The chromatographic profile of TPH in the Anavissos area (Fig. 2) indicates a sample with a molecular profile of n-alkanes ranging from n-C25 to n-C35 with the presence of unresolved complex mixture (UCM), likely due to the presence of lubricants in the sample [24, 25]. At 10 out of 15 coastal sites in the study area (Fig. 4), the concentration of TPH was lower than 20 μg/L, which is considered background level [6] for the waters in the inner Saronic Gulf.

High concentrations of TPH up to 3080 μg/L were detected at Salamina Island (Selinia and Kynosoura) [6] and at the coasts of Glyfada region (> 1500 μg/L) 8 days after the spill.

In agreement with the results from this study, the results from the determination of TPH of HCMR [6, 26] from relevant sampling locations used in this study also indicate the variation between the points. Further reduction of TPH concentration in coastal waters was observed since HCMR monitoring in 2017 [6]. For example, concentrations at the beaches of Glyfada Coast A and Coast B, a few days after the accident and one year following, were, for coast A, 97.8 μg/L (8 days after the incident) [6] and 18.4 μg/L (398 days after the spill), respectively, and for coast B > 1500 μg/L (8 days after the incident) [6] and 23.0 μg/L (398 days after the spill), respectively.

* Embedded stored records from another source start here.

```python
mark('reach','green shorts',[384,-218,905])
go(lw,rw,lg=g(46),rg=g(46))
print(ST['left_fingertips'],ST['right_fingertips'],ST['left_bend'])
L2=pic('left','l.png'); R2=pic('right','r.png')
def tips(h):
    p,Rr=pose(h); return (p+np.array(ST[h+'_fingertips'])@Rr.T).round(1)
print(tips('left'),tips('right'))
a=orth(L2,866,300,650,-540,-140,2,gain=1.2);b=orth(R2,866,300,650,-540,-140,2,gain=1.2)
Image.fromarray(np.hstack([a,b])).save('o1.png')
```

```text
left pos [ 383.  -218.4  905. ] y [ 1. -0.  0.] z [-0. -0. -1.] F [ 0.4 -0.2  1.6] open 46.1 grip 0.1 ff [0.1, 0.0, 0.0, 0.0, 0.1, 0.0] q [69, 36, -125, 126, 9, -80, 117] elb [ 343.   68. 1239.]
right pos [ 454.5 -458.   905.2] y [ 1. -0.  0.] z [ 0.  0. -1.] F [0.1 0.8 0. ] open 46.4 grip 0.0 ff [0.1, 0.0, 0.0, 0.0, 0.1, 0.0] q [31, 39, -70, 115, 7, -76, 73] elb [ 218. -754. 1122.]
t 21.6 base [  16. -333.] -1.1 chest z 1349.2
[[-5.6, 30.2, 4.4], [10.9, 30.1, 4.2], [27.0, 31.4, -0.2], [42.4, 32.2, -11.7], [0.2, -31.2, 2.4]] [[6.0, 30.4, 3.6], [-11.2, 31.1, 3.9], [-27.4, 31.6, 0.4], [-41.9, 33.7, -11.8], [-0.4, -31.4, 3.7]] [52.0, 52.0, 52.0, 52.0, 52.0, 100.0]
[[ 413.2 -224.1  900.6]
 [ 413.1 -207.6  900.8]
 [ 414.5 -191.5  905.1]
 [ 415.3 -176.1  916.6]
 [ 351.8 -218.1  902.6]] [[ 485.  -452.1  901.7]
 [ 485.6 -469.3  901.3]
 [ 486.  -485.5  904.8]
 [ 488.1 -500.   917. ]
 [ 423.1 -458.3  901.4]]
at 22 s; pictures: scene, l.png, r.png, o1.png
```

One of the highest levels of TPH was detected in the Deepwater Horizon, Gulf of Mexico (260,000 μg/L) [27]. In a case of low-level oil contamination in coastal seawater in Malaysia, levels of TPH ranged from 1.40 to 21.8 μg/L [28]. From an oil spill in west coast of Korea [29], the levels of TPH in seawater immediately after the incident ranged 1.5–7310 μg/L. After one month, there was a decrease in the concentration (2–224 μg/L) due to shoreline clean-up activities, waves and tidal cycling. After an oil spill in the North Cape [30], concentration of TPHs in seawater samples from 2 to 132 days did not exceed 3940 μg/L.

4 Conclusion

When oil spills occur in a region, the environmental and economic effects may be long lasting and irreversible. However, immediate clean-up operations and natural processes can mitigate negative impact. While considerable variation in hydrocarbon concentrations one year after the sinking of the Agia Zoni II oil tanker may be attributed to other pollution sources, marine traffic and high anthropogenic background of the study area, the mechanical cleaning of the coast and physical lifting of the tanker done relatively quickly and according to environmental legislation, combined with the type of the fuel spilled, the Mediterranean climate, natural attenuation and natural weathering processes, can reduce the impact of the oil spill on the surrounding aquatic environment.